Physical characteristics
- • location: SE of Ruen, Osogovo
- • coordinates: 42°9′50.04″N 22°31′40.08″E﻿ / ﻿42.1639000°N 22.5278000°E
- • elevation: 2,182 m (7,159 ft)
- • location: Struma
- • coordinates: 42°18′51.12″N 22°45′41.04″E﻿ / ﻿42.3142000°N 22.7614000°E
- • elevation: 462 m (1,516 ft)
- Length: 51 km (32 mi)
- Basin size: 300 km^{2} (120 sq mi)

Basin features
- Progression: Struma→ Aegean Sea

= Sovolyanska Bistritsa =

The Sovolyanska Bistritsa (Соволянска Бистрица) is a river in western Bulgaria, a right tributary of the Struma. The river is situated in the southern reaches of the Kraishte geographical region and is 51 km long. It drains the northern slopes of the mountain ranges of Osogovo and Lisets, the southern slopes of the Chudinska planina, the whole Kamenitsa Valley and part of the Kyustendil Valley.

== Geography ==
The river takes its source under the name Glavnya in the Osogovo mountain range at an altitude of 2,182 m, some 1.2 km southeast of the highest summit in Osogovo, Ruen (2,251 m). It flows in direction north–northeast until the village of Garlyano in a deep heavily forested valley. The river then bends north–northwest and crosses the eastern reaches of the Kamenitsa Valley. It leaves the valley downstream of the village of Dolno Selo and forms a deep gorge between the mountain ranges of Chudinska planina to the north and Lisets to the south in direction north–northeast. At the village of Mazarachevo the Sovolyanska Bistritsa enters the Kyustendil Valley, where it flows into the Struma, at an altitude of 462 m, some 900 m southeast of the village of Konyavo.

It borders the basins of the rivers Dragovishtitsa to the north and northwest, the Glogoshka and the Eleshnitsa to the south and southeast — all three right tributaries of the Struma, as well as the drainage basin of the river Vardar. Its catchment area covers a territory of 300 km^{2}, or 1.73% of Struma's total.

The Sovolyanska Bistritsa has predominantly rain–snow feed with high water in April and low water in September. The average annual flow at the village of Sovolyano is 2.29 m^{3}/s.

== Settlements and economy ==
The river flows entirely in Kyustendil Province. There are ten villages along its course, all of them situated in Kyustendil Municipality — Garlyano, Rasovo, Dolno Selo, Tserovitsa, Karshalevo, Mazarachevo, Sovolyano, Skrinyano, Nikolichevtsi and Yabalkovo.

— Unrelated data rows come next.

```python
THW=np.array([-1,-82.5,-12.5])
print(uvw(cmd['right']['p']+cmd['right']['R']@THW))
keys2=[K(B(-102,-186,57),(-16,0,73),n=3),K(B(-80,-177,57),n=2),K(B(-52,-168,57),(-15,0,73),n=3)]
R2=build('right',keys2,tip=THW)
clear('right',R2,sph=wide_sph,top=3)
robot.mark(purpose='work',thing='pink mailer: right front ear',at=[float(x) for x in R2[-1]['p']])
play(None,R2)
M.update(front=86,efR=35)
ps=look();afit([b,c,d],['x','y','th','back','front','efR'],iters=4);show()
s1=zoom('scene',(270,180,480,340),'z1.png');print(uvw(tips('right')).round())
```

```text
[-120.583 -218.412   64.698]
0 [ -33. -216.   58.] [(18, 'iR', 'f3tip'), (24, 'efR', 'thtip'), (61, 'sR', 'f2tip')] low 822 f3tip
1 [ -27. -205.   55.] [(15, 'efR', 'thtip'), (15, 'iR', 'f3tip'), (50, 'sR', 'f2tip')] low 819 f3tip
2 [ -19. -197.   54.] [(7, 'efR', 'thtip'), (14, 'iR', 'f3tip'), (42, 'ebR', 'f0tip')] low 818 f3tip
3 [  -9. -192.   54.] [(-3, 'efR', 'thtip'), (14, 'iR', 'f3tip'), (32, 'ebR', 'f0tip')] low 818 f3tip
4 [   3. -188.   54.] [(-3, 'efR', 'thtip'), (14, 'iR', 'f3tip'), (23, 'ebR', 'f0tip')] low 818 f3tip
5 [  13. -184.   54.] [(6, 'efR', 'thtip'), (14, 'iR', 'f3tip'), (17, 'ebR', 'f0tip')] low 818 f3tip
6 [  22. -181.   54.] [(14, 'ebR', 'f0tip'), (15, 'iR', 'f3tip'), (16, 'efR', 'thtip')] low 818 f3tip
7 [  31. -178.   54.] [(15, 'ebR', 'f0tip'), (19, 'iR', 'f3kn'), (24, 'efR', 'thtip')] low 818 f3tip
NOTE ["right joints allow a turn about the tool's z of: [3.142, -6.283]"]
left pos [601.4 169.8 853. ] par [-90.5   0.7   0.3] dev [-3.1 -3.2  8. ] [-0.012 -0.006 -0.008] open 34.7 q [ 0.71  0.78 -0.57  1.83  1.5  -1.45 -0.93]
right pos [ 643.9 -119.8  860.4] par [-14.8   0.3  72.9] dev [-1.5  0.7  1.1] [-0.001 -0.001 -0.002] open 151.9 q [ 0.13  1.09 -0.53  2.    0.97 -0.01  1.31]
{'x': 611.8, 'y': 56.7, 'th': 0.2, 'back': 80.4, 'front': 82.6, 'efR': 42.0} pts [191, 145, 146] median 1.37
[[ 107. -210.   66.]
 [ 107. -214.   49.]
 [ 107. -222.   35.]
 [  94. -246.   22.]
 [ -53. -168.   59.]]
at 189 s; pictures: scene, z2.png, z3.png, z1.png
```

Its waters are used for irrigation in the Kamenitsa and Kyustendil valleys. Near the village of Garlyano is located the small Osogovo Hydro Power Plant.

A 7.3 km section of the third class III-6001 road follows its valley between Sovolyano and Dolno Selo. The gorge between Chudinska planina and Lisets is traversed by a section of railway line No. 6 Sofia–Pernik–Kyustendil–Gyueshevo served by the Bulgarian State Railways.